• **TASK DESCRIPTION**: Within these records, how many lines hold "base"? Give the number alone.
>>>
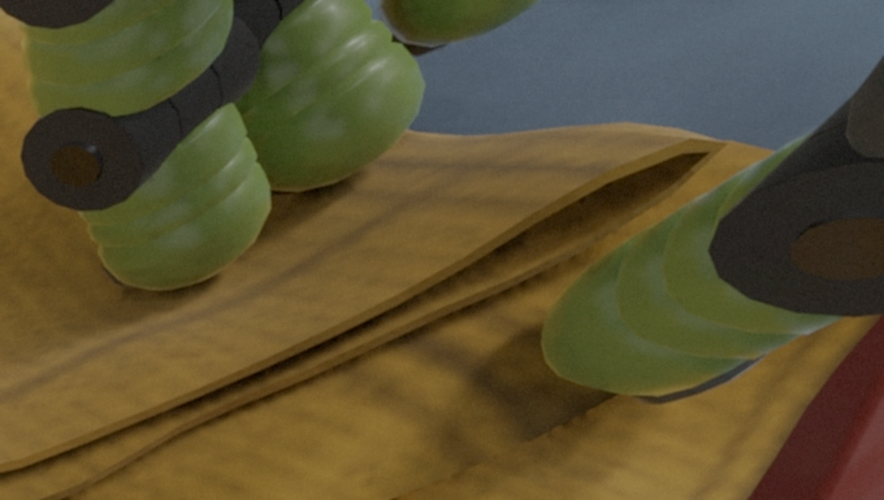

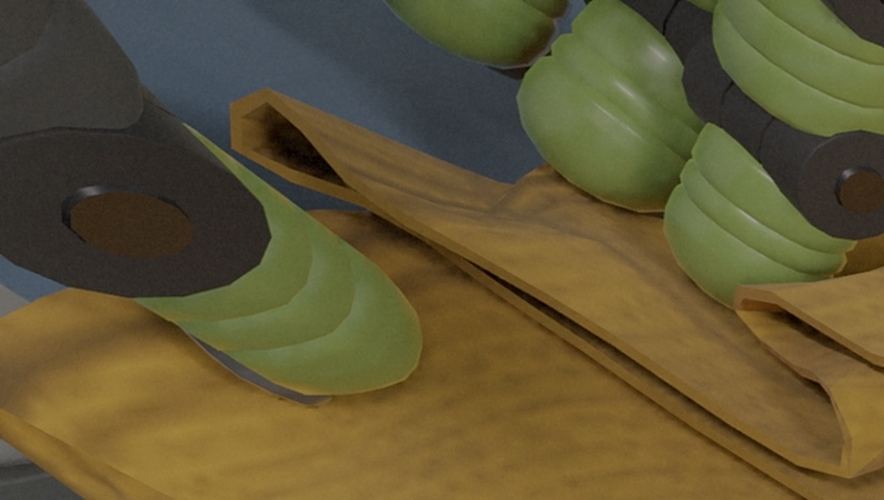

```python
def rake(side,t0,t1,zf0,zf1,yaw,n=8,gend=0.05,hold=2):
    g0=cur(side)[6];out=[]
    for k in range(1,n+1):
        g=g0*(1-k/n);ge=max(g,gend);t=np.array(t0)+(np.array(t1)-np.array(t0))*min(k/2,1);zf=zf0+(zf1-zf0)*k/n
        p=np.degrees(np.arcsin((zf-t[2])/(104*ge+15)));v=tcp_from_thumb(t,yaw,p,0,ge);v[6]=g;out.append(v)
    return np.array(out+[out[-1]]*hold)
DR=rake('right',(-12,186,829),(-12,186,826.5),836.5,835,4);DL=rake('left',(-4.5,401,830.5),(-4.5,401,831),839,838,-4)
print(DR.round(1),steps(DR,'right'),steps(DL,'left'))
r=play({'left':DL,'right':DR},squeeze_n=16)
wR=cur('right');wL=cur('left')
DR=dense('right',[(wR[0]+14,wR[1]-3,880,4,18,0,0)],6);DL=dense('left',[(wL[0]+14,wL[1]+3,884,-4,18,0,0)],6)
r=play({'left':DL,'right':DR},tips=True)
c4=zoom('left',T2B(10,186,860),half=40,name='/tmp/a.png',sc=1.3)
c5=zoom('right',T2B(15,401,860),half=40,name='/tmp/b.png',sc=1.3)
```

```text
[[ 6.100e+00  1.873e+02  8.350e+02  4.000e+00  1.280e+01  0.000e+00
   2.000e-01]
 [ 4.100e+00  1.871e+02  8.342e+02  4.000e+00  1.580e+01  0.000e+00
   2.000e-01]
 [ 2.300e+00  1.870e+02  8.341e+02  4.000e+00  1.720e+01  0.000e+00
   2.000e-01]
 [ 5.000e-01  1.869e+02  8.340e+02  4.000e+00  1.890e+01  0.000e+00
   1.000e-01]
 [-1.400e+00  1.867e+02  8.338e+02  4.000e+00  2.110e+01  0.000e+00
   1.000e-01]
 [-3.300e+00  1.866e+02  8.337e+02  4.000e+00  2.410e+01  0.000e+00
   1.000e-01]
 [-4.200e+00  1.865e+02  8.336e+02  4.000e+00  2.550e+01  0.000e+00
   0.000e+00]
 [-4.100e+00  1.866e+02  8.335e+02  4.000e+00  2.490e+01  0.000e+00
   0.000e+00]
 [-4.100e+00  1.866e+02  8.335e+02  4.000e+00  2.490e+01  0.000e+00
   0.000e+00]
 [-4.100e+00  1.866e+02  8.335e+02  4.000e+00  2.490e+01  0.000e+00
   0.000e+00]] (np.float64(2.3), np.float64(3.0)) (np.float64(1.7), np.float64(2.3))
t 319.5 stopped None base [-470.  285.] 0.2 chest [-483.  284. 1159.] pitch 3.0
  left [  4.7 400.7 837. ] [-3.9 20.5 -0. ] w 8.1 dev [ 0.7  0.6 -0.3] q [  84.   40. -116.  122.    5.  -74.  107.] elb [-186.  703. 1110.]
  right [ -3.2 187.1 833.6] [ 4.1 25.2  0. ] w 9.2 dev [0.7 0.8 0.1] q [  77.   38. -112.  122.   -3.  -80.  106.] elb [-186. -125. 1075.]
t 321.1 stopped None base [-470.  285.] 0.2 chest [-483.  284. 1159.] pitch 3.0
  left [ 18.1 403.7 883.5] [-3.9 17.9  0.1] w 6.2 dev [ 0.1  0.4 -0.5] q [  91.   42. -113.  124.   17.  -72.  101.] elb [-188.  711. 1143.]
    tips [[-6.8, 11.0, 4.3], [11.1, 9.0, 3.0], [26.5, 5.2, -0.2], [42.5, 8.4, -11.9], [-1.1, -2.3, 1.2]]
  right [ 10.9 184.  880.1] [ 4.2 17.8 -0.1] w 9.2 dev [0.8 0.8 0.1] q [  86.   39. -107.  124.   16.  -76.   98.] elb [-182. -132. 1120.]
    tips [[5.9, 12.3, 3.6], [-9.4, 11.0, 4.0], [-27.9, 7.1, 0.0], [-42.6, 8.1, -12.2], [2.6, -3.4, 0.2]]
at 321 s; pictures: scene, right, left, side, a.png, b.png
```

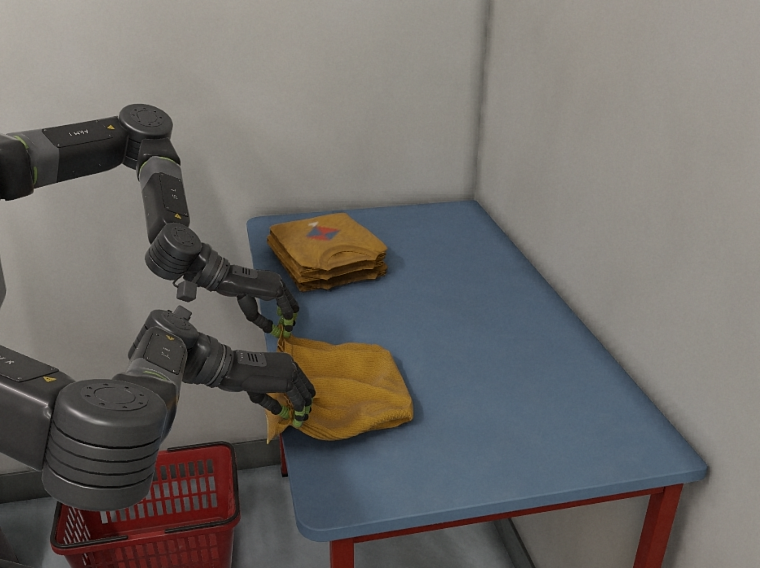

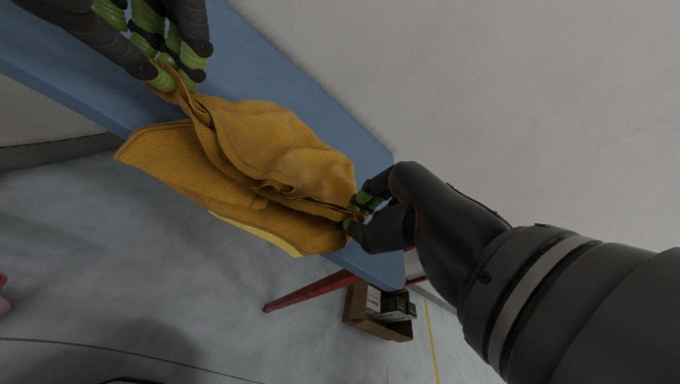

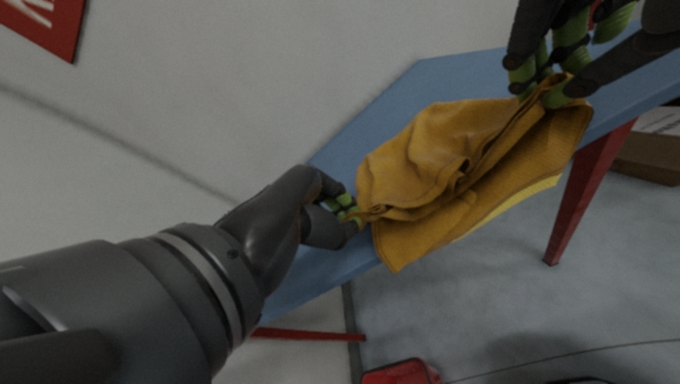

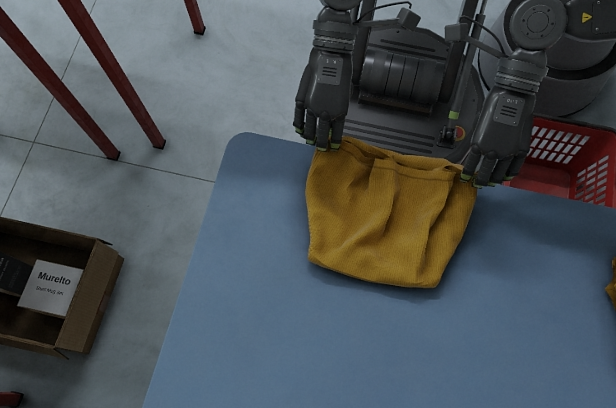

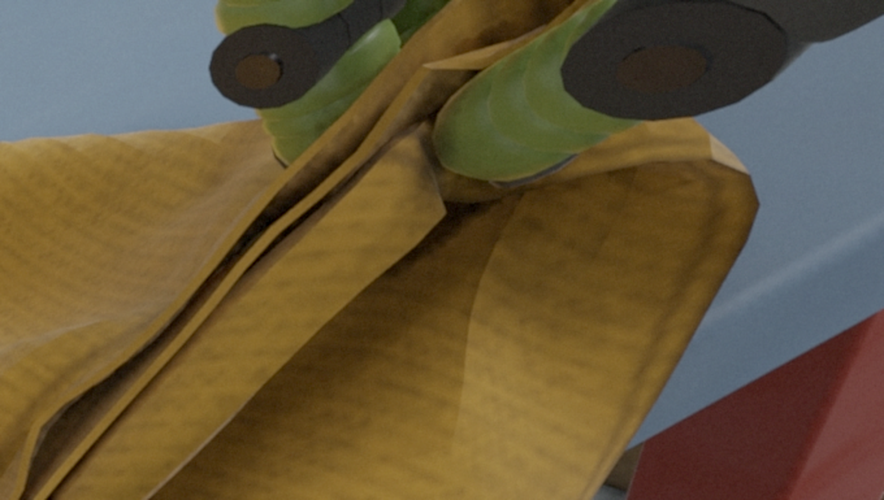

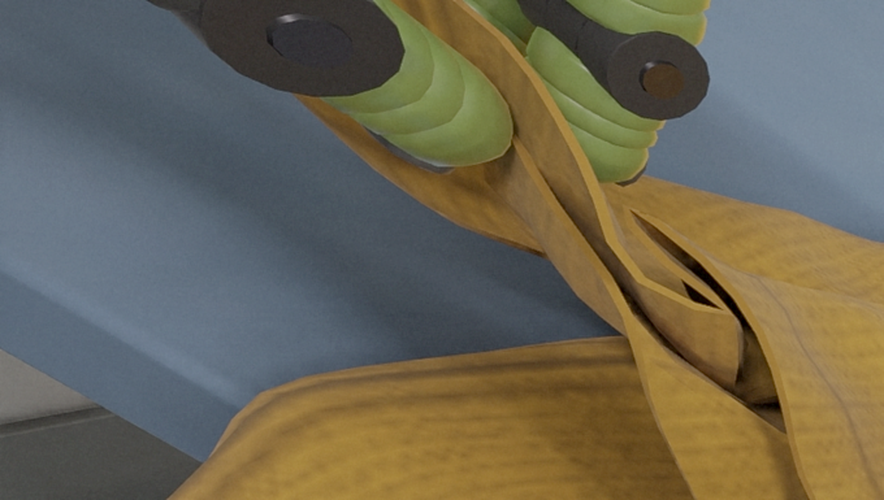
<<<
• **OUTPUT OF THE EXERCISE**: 2